Hal terpenting dalam suatu sengketa adalah pelaksanaan putusan atas sengketa tersebut atau sering disebut dengan istilah eksekusi. Adalah sia-sia apabila dalam suatu perkara yang sudah mempunya kekuatan hukum yang tetap, akan tetapi pada akhirnya tidak dapat dieksekusi. Di dalam perkara perdata paling tidak ada dua lembaga penting yang dapat menjadi tempat penyelesaian suatu perkara, yakni lembaga pengadilan dan arbitrase. Badan Arbitrase dapat melaksanakan pemeriksaan sengketa secara adil dan lebih cepat akan tetapi Badan Arbitrase tidak punya organ untuk dapat memaksa pihak yang kalah melaksanakan putusannya, seperti layaknya pengadilan yang mempunyai juru sita untuk melaksanakan eksekusi. Oleh karena itu dibutuhkan peranan pengadilan negeri. Agar pengadilan dapat melakukan eksekusi maka ada syarat yang harus dipenuhi yakni dalam waktu paling lama 30 (tiga puluh ) hari terhitung sejak tanggal putusan diucapkan, lembaran asli atau salinan otentik putusan arbitrase diserahkan dan didaftarkan oleh arbiter atau kuasanya kepada panitera pengadilan negeri.
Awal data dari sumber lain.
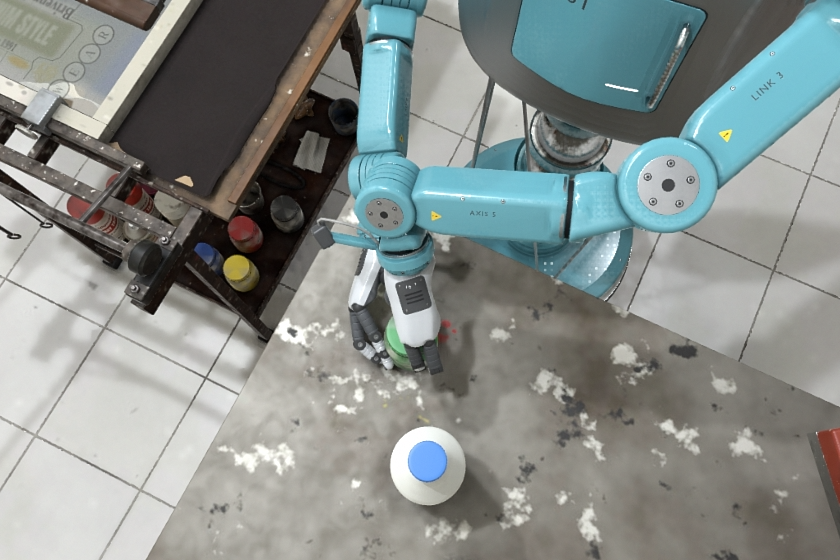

Tidak dipenuhinya ketentuan tersebut berakibat putusan arbitrase tidak dapat dilaksanakan. Adapun yang menjadi ruang lingkup permasalahan dalam penelitian ini adalah yang pertama, bagaimanakah peran pengadilan dalam pelaksanaan putusan arbitrase nasional dan yang kedua apakah manfaat pendaftaran putusan arbitrase di pengadilan negeri. Metode yang digunakan dalam penelitian ini adalah metode Normatif Yuridis dengan demikan datanya adalah data sekunder. Dari penelitian dapat disimpukan banwa ada dua hal pokok yang menjadi peran Pengadilan Negeri yakni yang pertama untuk menerima pendaftaran putusan dan yang kedua adalah untuk melakukan eksekusi apabila para pihak tidak melaksanakan secara suka rela. Konsekuensi suatu perkara arbitrase yang tidak didaftarkan oleh Arbiter dalam jangka waktu 30 hari sejak diputus berakibat putusan arbitrase tidak dapat dilaksanakan. Dari hasil penelitian, perlu dilakukan revisi terhadap Undang-Undang Nomor 30 Tahun 1999 Tentang Arbitrase dan Alternatif Penyelesaian Sengketa khususnya ketentuan mengenai pendaftaran putusan arbitrase.